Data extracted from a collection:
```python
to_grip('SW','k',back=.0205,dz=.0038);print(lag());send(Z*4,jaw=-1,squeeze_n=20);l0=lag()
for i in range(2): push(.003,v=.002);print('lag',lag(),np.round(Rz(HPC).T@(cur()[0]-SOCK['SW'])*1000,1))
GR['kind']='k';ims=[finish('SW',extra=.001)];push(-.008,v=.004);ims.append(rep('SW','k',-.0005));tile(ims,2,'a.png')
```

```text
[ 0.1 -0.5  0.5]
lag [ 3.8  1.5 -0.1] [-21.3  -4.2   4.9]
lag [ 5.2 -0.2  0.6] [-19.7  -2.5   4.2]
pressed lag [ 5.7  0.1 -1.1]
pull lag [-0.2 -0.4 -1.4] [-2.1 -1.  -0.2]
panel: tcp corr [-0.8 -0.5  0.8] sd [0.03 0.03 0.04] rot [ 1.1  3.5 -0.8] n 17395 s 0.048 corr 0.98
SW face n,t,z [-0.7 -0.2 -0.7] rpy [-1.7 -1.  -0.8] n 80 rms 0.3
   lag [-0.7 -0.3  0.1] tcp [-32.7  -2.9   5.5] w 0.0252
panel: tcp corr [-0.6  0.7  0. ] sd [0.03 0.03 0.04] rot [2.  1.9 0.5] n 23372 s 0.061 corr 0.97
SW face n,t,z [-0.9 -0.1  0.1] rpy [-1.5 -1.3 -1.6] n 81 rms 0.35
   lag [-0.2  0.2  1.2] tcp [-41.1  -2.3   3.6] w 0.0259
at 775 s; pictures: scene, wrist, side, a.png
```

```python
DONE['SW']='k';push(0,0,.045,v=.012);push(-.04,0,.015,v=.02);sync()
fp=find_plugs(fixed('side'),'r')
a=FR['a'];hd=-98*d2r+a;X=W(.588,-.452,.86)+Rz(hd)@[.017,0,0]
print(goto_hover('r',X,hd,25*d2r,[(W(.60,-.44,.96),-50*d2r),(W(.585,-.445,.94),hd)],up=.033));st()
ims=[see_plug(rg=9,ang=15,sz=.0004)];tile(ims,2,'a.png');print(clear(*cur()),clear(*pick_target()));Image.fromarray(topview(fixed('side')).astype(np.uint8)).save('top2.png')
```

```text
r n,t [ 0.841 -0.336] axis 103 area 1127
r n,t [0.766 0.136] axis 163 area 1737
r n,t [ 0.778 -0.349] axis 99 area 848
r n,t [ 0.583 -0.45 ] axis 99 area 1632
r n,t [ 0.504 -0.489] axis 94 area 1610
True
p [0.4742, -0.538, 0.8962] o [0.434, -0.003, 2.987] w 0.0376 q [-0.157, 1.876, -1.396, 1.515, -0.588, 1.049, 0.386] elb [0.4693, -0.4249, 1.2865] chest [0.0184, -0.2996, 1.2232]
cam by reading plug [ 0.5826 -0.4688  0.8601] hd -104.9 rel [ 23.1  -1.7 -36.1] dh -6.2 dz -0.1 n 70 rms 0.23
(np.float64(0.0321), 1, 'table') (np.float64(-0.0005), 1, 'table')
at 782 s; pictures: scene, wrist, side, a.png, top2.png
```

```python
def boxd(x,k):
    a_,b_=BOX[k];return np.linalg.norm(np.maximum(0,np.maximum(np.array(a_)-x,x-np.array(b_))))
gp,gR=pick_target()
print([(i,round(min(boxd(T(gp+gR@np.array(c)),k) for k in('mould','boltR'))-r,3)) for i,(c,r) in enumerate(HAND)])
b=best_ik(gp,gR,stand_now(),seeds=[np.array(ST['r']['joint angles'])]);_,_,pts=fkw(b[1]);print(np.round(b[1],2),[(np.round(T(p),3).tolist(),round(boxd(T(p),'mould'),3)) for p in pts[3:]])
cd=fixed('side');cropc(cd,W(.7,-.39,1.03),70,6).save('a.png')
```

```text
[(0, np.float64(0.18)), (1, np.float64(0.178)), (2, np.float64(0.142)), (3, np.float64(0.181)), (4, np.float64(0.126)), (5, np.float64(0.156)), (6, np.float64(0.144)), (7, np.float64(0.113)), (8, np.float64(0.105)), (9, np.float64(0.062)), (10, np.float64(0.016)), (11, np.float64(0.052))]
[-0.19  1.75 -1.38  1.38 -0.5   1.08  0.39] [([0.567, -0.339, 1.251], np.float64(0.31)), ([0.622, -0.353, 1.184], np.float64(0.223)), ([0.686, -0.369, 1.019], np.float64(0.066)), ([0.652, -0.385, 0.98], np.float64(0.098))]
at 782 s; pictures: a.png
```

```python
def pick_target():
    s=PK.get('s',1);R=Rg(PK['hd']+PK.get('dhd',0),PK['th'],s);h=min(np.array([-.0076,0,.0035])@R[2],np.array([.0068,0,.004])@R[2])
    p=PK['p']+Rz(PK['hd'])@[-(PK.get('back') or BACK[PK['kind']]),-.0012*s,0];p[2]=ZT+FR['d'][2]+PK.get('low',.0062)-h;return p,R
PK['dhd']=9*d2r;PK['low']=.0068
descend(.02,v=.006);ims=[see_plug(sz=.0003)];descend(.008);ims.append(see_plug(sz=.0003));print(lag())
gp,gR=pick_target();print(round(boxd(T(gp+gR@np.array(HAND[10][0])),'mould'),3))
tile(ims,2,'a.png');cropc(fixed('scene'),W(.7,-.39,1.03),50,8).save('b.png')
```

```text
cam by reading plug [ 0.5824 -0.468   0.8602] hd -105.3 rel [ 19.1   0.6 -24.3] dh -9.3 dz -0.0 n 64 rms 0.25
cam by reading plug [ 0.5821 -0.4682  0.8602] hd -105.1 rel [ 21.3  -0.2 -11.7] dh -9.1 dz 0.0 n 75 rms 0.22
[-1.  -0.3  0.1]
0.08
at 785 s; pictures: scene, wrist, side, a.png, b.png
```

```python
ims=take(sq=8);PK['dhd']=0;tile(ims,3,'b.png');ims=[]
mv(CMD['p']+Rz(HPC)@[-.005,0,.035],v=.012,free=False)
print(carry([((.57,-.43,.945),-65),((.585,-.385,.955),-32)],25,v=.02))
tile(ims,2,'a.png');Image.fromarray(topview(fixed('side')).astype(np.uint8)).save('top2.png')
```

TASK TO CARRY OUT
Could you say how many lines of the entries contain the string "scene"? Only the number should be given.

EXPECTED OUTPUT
4